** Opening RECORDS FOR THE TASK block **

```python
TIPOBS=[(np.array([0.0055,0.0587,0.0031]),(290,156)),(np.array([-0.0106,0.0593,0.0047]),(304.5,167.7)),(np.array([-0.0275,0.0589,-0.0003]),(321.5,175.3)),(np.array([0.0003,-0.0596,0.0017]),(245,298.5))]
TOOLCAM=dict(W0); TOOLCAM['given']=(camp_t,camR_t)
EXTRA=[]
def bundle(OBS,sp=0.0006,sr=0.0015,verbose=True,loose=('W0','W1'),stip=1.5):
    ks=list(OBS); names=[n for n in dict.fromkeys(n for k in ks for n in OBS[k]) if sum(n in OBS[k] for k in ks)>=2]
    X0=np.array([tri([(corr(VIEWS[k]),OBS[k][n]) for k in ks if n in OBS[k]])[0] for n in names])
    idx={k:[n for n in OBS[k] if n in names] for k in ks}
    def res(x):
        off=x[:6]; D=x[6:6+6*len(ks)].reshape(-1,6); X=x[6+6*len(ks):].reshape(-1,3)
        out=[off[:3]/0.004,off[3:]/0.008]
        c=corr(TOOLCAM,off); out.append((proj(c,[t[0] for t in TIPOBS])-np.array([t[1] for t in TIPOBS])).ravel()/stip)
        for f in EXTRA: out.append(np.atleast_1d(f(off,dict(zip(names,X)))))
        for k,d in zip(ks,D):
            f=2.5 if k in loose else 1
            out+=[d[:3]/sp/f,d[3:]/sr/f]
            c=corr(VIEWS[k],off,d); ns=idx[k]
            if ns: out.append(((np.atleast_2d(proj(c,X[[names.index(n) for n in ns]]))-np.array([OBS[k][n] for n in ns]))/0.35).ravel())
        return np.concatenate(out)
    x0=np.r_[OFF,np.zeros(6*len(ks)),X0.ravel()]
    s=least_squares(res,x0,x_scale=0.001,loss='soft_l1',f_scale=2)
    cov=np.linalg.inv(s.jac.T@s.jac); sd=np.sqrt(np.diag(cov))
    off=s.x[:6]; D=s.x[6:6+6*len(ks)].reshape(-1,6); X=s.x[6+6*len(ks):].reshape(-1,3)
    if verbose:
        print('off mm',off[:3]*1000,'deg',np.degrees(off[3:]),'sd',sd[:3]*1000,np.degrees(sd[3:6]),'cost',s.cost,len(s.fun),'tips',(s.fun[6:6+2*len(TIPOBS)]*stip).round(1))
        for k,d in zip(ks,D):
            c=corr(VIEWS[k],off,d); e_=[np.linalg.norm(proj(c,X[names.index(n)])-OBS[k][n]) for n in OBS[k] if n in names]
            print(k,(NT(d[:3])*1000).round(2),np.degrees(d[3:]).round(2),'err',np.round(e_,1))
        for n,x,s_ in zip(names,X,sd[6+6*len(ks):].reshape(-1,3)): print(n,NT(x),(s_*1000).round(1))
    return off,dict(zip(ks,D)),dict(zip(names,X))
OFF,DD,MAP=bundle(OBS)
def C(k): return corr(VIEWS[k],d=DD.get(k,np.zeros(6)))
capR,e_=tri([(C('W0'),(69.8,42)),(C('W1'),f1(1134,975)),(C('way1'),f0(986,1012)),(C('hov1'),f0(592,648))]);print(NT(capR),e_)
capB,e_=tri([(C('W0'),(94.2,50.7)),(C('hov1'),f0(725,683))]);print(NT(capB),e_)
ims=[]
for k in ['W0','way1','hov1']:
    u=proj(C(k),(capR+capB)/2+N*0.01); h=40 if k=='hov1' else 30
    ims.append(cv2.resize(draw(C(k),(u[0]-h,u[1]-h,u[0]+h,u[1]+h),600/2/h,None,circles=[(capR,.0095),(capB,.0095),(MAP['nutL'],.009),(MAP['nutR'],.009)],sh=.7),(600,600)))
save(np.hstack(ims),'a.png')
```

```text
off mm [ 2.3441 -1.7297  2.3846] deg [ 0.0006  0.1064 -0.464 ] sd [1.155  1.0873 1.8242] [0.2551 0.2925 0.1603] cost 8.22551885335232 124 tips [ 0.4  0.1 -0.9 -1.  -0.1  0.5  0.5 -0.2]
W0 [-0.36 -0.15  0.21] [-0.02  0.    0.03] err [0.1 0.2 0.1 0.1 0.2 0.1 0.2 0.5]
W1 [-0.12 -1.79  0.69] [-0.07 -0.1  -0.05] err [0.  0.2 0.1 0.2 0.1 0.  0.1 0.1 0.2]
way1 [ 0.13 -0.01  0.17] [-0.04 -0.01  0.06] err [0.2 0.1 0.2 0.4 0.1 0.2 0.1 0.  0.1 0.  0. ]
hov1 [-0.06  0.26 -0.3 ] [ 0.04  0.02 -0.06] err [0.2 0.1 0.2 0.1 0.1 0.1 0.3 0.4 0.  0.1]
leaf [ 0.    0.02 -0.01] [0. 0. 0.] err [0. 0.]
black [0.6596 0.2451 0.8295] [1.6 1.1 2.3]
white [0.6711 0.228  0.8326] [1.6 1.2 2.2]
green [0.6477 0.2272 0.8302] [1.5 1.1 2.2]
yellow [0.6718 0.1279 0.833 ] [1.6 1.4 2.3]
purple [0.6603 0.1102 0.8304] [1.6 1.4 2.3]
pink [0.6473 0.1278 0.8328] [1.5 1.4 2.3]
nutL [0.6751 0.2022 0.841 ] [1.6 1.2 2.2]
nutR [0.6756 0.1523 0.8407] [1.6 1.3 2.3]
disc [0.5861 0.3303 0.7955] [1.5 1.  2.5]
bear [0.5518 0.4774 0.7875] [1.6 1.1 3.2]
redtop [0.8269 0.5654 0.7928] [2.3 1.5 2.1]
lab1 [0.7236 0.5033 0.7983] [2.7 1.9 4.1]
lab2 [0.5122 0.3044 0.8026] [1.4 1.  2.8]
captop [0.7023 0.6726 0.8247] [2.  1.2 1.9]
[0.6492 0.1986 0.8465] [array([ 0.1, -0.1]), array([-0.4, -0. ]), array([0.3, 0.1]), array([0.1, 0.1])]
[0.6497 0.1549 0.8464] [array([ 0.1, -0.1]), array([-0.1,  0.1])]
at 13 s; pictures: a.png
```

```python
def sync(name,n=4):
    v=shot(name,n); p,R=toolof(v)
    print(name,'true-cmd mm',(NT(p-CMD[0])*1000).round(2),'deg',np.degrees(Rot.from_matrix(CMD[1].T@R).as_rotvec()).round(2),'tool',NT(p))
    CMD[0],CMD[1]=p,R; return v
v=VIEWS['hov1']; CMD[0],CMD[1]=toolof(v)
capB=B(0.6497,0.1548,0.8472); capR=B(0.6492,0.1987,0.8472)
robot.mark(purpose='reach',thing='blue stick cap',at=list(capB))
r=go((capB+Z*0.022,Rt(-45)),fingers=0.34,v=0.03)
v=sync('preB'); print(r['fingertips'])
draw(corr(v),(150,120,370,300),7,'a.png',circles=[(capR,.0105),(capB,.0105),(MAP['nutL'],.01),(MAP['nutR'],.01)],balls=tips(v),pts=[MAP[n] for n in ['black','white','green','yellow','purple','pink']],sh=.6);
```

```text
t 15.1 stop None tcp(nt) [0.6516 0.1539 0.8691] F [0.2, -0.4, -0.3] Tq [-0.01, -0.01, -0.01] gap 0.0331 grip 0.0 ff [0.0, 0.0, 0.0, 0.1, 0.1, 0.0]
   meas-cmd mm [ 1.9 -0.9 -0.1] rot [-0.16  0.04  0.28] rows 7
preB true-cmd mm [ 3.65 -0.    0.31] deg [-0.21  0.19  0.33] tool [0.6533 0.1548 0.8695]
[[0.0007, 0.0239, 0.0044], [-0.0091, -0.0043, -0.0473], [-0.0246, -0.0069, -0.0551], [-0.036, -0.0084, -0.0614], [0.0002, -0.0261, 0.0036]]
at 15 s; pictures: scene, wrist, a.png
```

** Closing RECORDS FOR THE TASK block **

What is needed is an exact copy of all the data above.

```python
TIPOBS=[(np.array([0.0055,0.0587,0.0031]),(290,156)),(np.array([-0.0106,0.0593,0.0047]),(304.5,167.7)),(np.array([-0.0275,0.0589,-0.0003]),(321.5,175.3)),(np.array([0.0003,-0.0596,0.0017]),(245,298.5))]
TOOLCAM=dict(W0); TOOLCAM['given']=(camp_t,camR_t)
EXTRA=[]
def bundle(OBS,sp=0.0006,sr=0.0015,verbose=True,loose=('W0','W1'),stip=1.5):
    ks=list(OBS); names=[n for n in dict.fromkeys(n for k in ks for n in OBS[k]) if sum(n in OBS[k] for k in ks)>=2]
    X0=np.array([tri([(corr(VIEWS[k]),OBS[k][n]) for k in ks if n in OBS[k]])[0] for n in names])
    idx={k:[n for n in OBS[k] if n in names] for k in ks}
    def res(x):
        off=x[:6]; D=x[6:6+6*len(ks)].reshape(-1,6); X=x[6+6*len(ks):].reshape(-1,3)
        out=[off[:3]/0.004,off[3:]/0.008]
        c=corr(TOOLCAM,off); out.append((proj(c,[t[0] for t in TIPOBS])-np.array([t[1] for t in TIPOBS])).ravel()/stip)
        for f in EXTRA: out.append(np.atleast_1d(f(off,dict(zip(names,X)))))
        for k,d in zip(ks,D):
            f=2.5 if k in loose else 1
            out+=[d[:3]/sp/f,d[3:]/sr/f]
            c=corr(VIEWS[k],off,d); ns=idx[k]
            if ns: out.append(((np.atleast_2d(proj(c,X[[names.index(n) for n in ns]]))-np.array([OBS[k][n] for n in ns]))/0.35).ravel())
        return np.concatenate(out)
    x0=np.r_[OFF,np.zeros(6*len(ks)),X0.ravel()]
    s=least_squares(res,x0,x_scale=0.001,loss='soft_l1',f_scale=2)
    cov=np.linalg.inv(s.jac.T@s.jac); sd=np.sqrt(np.diag(cov))
    off=s.x[:6]; D=s.x[6:6+6*len(ks)].reshape(-1,6); X=s.x[6+6*len(ks):].reshape(-1,3)
    if verbose:
        print('off mm',off[:3]*1000,'deg',np.degrees(off[3:]),'sd',sd[:3]*1000,np.degrees(sd[3:6]),'cost',s.cost,len(s.fun),'tips',(s.fun[6:6+2*len(TIPOBS)]*stip).round(1))
        for k,d in zip(ks,D):
            c=corr(VIEWS[k],off,d); e_=[np.linalg.norm(proj(c,X[names.index(n)])-OBS[k][n]) for n in OBS[k] if n in names]
            print(k,(NT(d[:3])*1000).round(2),np.degrees(d[3:]).round(2),'err',np.round(e_,1))
        for n,x,s_ in zip(names,X,sd[6+6*len(ks):].reshape(-1,3)): print(n,NT(x),(s_*1000).round(1))
    return off,dict(zip(ks,D)),dict(zip(names,X))
OFF,DD,MAP=bundle(OBS)
def C(k): return corr(VIEWS[k],d=DD.get(k,np.zeros(6)))
capR,e_=tri([(C('W0'),(69.8,42)),(C('W1'),f1(1134,975)),(C('way1'),f0(986,1012)),(C('hov1'),f0(592,648))]);print(NT(capR),e_)
capB,e_=tri([(C('W0'),(94.2,50.7)),(C('hov1'),f0(725,683))]);print(NT(capB),e_)
ims=[]
for k in ['W0','way1','hov1']:
    u=proj(C(k),(capR+capB)/2+N*0.01); h=40 if k=='hov1' else 30
    ims.append(cv2.resize(draw(C(k),(u[0]-h,u[1]-h,u[0]+h,u[1]+h),600/2/h,None,circles=[(capR,.0095),(capB,.0095),(MAP['nutL'],.009),(MAP['nutR'],.009)],sh=.7),(600,600)))
save(np.hstack(ims),'a.png')
```

```text
off mm [ 2.3441 -1.7297  2.3846] deg [ 0.0006  0.1064 -0.464 ] sd [1.155  1.0873 1.8242] [0.2551 0.2925 0.1603] cost 8.22551885335232 124 tips [ 0.4  0.1 -0.9 -1.  -0.1  0.5  0.5 -0.2]
W0 [-0.36 -0.15  0.21] [-0.02  0.    0.03] err [0.1 0.2 0.1 0.1 0.2 0.1 0.2 0.5]
W1 [-0.12 -1.79  0.69] [-0.07 -0.1  -0.05] err [0.  0.2 0.1 0.2 0.1 0.  0.1 0.1 0.2]
way1 [ 0.13 -0.01  0.17] [-0.04 -0.01  0.06] err [0.2 0.1 0.2 0.4 0.1 0.2 0.1 0.  0.1 0.  0. ]
hov1 [-0.06  0.26 -0.3 ] [ 0.04  0.02 -0.06] err [0.2 0.1 0.2 0.1 0.1 0.1 0.3 0.4 0.  0.1]
leaf [ 0.    0.02 -0.01] [0. 0. 0.] err [0. 0.]
black [0.6596 0.2451 0.8295] [1.6 1.1 2.3]
white [0.6711 0.228  0.8326] [1.6 1.2 2.2]
green [0.6477 0.2272 0.8302] [1.5 1.1 2.2]
yellow [0.6718 0.1279 0.833 ] [1.6 1.4 2.3]
purple [0.6603 0.1102 0.8304] [1.6 1.4 2.3]
pink [0.6473 0.1278 0.8328] [1.5 1.4 2.3]
nutL [0.6751 0.2022 0.841 ] [1.6 1.2 2.2]
nutR [0.6756 0.1523 0.8407] [1.6 1.3 2.3]
disc [0.5861 0.3303 0.7955] [1.5 1.  2.5]
bear [0.5518 0.4774 0.7875] [1.6 1.1 3.2]
redtop [0.8269 0.5654 0.7928] [2.3 1.5 2.1]
lab1 [0.7236 0.5033 0.7983] [2.7 1.9 4.1]
lab2 [0.5122 0.3044 0.8026] [1.4 1.  2.8]
captop [0.7023 0.6726 0.8247] [2.  1.2 1.9]
[0.6492 0.1986 0.8465] [array([ 0.1, -0.1]), array([-0.4, -0. ]), array([0.3, 0.1]), array([0.1, 0.1])]
[0.6497 0.1549 0.8464] [array([ 0.1, -0.1]), array([-0.1,  0.1])]
at 13 s; pictures: a.png
```

```python
def sync(name,n=4):
    v=shot(name,n); p,R=toolof(v)
    print(name,'true-cmd mm',(NT(p-CMD[0])*1000).round(2),'deg',np.degrees(Rot.from_matrix(CMD[1].T@R).as_rotvec()).round(2),'tool',NT(p))
    CMD[0],CMD[1]=p,R; return v
v=VIEWS['hov1']; CMD[0],CMD[1]=toolof(v)
capB=B(0.6497,0.1548,0.8472); capR=B(0.6492,0.1987,0.8472)
robot.mark(purpose='reach',thing='blue stick cap',at=list(capB))
r=go((capB+Z*0.022,Rt(-45)),fingers=0.34,v=0.03)
v=sync('preB'); print(r['fingertips'])
draw(corr(v),(150,120,370,300),7,'a.png',circles=[(capR,.0105),(capB,.0105),(MAP['nutL'],.01),(MAP['nutR'],.01)],balls=tips(v),pts=[MAP[n] for n in ['black','white','green','yellow','purple','pink']],sh=.6);
```

```text
t 15.1 stop None tcp(nt) [0.6516 0.1539 0.8691] F [0.2, -0.4, -0.3] Tq [-0.01, -0.01, -0.01] gap 0.0331 grip 0.0 ff [0.0, 0.0, 0.0, 0.1, 0.1, 0.0]
   meas-cmd mm [ 1.9 -0.9 -0.1] rot [-0.16  0.04  0.28] rows 7
preB true-cmd mm [ 3.65 -0.    0.31] deg [-0.21  0.19  0.33] tool [0.6533 0.1548 0.8695]
[[0.0007, 0.0239, 0.0044], [-0.0091, -0.0043, -0.0473], [-0.0246, -0.0069, -0.0551], [-0.036, -0.0084, -0.0614], [0.0002, -0.0261, 0.0036]]
at 15 s; pictures: scene, wrist, a.png
```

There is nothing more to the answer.